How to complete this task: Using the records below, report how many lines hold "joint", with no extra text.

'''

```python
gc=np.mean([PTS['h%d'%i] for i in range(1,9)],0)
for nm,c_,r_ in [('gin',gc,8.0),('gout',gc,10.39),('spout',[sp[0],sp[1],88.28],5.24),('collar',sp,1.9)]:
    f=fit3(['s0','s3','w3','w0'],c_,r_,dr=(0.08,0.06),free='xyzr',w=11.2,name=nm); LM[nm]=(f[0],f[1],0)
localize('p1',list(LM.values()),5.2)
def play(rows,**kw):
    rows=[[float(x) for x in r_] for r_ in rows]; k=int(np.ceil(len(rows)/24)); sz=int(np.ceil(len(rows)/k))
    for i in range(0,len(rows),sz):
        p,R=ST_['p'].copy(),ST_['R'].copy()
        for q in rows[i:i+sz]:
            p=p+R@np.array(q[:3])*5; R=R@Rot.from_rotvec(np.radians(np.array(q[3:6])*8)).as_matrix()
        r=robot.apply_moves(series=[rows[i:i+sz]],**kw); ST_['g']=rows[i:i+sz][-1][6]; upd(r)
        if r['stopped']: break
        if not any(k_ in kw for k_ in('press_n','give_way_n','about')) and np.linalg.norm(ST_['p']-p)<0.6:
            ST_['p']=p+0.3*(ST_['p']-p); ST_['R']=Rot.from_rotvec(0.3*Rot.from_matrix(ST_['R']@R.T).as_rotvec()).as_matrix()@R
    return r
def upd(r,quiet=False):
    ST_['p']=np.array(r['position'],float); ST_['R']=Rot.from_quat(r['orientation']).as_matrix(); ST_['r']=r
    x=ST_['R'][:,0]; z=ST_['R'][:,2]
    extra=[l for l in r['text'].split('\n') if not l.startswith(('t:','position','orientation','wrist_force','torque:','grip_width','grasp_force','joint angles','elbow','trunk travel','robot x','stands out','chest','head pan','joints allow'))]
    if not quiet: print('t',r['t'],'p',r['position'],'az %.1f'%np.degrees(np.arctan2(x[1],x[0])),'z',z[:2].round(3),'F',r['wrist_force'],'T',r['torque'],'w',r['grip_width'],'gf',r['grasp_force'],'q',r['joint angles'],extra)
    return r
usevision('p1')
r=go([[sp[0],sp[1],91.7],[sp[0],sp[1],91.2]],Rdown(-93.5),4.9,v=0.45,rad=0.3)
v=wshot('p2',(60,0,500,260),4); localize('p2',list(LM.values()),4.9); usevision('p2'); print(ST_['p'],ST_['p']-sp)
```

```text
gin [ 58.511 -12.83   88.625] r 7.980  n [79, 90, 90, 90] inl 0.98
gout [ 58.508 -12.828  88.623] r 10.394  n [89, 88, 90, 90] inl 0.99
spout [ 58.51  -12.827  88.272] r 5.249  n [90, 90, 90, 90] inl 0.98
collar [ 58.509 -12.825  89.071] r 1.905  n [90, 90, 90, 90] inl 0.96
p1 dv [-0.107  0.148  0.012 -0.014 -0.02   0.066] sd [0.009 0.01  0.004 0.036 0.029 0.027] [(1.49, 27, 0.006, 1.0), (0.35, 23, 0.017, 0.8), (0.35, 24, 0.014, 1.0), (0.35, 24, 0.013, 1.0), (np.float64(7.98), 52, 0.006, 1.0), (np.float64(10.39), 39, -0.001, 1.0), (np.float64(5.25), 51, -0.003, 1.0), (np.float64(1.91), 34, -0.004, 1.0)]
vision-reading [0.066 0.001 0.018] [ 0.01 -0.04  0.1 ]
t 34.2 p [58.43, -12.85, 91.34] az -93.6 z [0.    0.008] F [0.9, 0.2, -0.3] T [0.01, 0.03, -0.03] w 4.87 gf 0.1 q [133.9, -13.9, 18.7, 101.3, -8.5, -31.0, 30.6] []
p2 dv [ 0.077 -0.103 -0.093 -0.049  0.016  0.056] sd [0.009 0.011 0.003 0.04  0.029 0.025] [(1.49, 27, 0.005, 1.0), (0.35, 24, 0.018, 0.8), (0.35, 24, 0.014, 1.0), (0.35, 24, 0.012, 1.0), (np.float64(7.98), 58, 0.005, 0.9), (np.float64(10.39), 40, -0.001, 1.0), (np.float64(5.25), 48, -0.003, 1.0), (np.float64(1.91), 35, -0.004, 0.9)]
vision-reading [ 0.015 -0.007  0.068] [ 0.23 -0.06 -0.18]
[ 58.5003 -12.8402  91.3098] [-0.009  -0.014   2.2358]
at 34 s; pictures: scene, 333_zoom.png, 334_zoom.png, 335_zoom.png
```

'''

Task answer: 2